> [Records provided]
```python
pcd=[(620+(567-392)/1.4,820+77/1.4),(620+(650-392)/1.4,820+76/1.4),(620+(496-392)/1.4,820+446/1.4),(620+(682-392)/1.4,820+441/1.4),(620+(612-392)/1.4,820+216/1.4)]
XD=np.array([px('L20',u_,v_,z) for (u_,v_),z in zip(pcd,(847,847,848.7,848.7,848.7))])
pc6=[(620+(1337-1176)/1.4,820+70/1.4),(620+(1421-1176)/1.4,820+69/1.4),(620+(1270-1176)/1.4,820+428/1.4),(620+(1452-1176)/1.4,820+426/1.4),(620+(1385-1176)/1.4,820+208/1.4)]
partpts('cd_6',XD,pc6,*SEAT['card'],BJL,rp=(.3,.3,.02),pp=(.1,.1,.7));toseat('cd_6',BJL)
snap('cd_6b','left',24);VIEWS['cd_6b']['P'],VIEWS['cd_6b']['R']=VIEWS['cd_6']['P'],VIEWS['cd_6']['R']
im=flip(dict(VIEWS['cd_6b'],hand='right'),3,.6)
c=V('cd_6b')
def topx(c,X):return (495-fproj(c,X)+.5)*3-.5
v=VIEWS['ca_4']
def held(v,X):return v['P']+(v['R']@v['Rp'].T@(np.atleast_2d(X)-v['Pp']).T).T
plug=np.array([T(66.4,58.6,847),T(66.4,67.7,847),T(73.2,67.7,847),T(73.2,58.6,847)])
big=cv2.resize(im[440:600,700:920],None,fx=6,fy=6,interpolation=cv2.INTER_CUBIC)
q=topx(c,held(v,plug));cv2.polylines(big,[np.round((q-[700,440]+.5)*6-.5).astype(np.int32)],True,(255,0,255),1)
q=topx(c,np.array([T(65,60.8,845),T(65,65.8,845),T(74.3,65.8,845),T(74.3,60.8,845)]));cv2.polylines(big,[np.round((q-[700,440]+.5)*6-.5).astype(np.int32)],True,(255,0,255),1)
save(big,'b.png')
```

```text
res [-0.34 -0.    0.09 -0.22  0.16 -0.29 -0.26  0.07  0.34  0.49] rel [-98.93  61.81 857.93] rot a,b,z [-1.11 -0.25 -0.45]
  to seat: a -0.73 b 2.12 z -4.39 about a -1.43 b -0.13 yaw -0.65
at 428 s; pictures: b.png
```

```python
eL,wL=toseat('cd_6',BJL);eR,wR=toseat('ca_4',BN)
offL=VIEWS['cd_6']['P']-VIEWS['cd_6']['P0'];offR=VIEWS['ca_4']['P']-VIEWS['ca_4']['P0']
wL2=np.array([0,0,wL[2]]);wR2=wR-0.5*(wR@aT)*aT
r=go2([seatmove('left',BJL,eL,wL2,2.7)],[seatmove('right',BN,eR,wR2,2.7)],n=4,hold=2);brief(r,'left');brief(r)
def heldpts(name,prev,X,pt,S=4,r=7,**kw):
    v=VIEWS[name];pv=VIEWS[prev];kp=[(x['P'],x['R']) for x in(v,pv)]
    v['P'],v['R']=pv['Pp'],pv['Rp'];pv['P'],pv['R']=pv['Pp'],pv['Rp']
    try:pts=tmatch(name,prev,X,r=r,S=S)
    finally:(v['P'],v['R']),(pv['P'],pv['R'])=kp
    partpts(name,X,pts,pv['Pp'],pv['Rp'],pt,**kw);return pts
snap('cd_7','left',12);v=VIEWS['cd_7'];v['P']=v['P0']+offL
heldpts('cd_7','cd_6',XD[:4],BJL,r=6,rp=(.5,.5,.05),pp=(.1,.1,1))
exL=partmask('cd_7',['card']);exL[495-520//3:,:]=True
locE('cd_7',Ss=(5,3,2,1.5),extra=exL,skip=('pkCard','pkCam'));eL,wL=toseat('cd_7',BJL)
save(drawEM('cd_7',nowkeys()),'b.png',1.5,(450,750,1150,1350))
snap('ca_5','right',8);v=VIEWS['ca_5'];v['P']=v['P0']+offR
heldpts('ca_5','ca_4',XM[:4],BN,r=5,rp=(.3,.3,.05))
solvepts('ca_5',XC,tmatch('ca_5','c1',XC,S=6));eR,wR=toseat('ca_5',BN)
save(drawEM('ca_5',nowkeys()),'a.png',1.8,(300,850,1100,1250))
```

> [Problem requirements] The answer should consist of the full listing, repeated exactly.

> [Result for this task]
```python
pcd=[(620+(567-392)/1.4,820+77/1.4),(620+(650-392)/1.4,820+76/1.4),(620+(496-392)/1.4,820+446/1.4),(620+(682-392)/1.4,820+441/1.4),(620+(612-392)/1.4,820+216/1.4)]
XD=np.array([px('L20',u_,v_,z) for (u_,v_),z in zip(pcd,(847,847,848.7,848.7,848.7))])
pc6=[(620+(1337-1176)/1.4,820+70/1.4),(620+(1421-1176)/1.4,820+69/1.4),(620+(1270-1176)/1.4,820+428/1.4),(620+(1452-1176)/1.4,820+426/1.4),(620+(1385-1176)/1.4,820+208/1.4)]
partpts('cd_6',XD,pc6,*SEAT['card'],BJL,rp=(.3,.3,.02),pp=(.1,.1,.7));toseat('cd_6',BJL)
snap('cd_6b','left',24);VIEWS['cd_6b']['P'],VIEWS['cd_6b']['R']=VIEWS['cd_6']['P'],VIEWS['cd_6']['R']
im=flip(dict(VIEWS['cd_6b'],hand='right'),3,.6)
c=V('cd_6b')
def topx(c,X):return (495-fproj(c,X)+.5)*3-.5
v=VIEWS['ca_4']
def held(v,X):return v['P']+(v['R']@v['Rp'].T@(np.atleast_2d(X)-v['Pp']).T).T
plug=np.array([T(66.4,58.6,847),T(66.4,67.7,847),T(73.2,67.7,847),T(73.2,58.6,847)])
big=cv2.resize(im[440:600,700:920],None,fx=6,fy=6,interpolation=cv2.INTER_CUBIC)
q=topx(c,held(v,plug));cv2.polylines(big,[np.round((q-[700,440]+.5)*6-.5).astype(np.int32)],True,(255,0,255),1)
q=topx(c,np.array([T(65,60.8,845),T(65,65.8,845),T(74.3,65.8,845),T(74.3,60.8,845)]));cv2.polylines(big,[np.round((q-[700,440]+.5)*6-.5).astype(np.int32)],True,(255,0,255),1)
save(big,'b.png')
```

```text
res [-0.34 -0.    0.09 -0.22  0.16 -0.29 -0.26  0.07  0.34  0.49] rel [-98.93  61.81 857.93] rot a,b,z [-1.11 -0.25 -0.45]
  to seat: a -0.73 b 2.12 z -4.39 about a -1.43 b -0.13 yaw -0.65
at 428 s; pictures: b.png
```

```python
eL,wL=toseat('cd_6',BJL);eR,wR=toseat('ca_4',BN)
offL=VIEWS['cd_6']['P']-VIEWS['cd_6']['P0'];offR=VIEWS['ca_4']['P']-VIEWS['ca_4']['P0']
wL2=np.array([0,0,wL[2]]);wR2=wR-0.5*(wR@aT)*aT
r=go2([seatmove('left',BJL,eL,wL2,2.7)],[seatmove('right',BN,eR,wR2,2.7)],n=4,hold=2);brief(r,'left');brief(r)
def heldpts(name,prev,X,pt,S=4,r=7,**kw):
    v=VIEWS[name];pv=VIEWS[prev];kp=[(x['P'],x['R']) for x in(v,pv)]
    v['P'],v['R']=pv['Pp'],pv['Rp'];pv['P'],pv['R']=pv['Pp'],pv['Rp']
    try:pts=tmatch(name,prev,X,r=r,S=S)
    finally:(v['P'],v['R']),(pv['P'],pv['R'])=kp
    partpts(name,X,pts,pv['Pp'],pv['Rp'],pt,**kw);return pts
snap('cd_7','left',12);v=VIEWS['cd_7'];v['P']=v['P0']+offL
heldpts('cd_7','cd_6',XD[:4],BJL,r=6,rp=(.5,.5,.05),pp=(.1,.1,1))
exL=partmask('cd_7',['card']);exL[495-520//3:,:]=True
locE('cd_7',Ss=(5,3,2,1.5),extra=exL,skip=('pkCard','pkCam'));eL,wL=toseat('cd_7',BJL)
save(drawEM('cd_7',nowkeys()),'b.png',1.5,(450,750,1150,1350))
snap('ca_5','right',8);v=VIEWS['ca_5'];v['P']=v['P0']+offR
heldpts('ca_5','ca_4',XM[:4],BN,r=5,rp=(.3,.3,.05))
solvepts('ca_5',XC,tmatch('ca_5','c1',XC,S=6));eR,wR=toseat('ca_5',BN)
save(drawEM('ca_5',nowkeys()),'a.png',1.8,(300,850,1100,1250))
```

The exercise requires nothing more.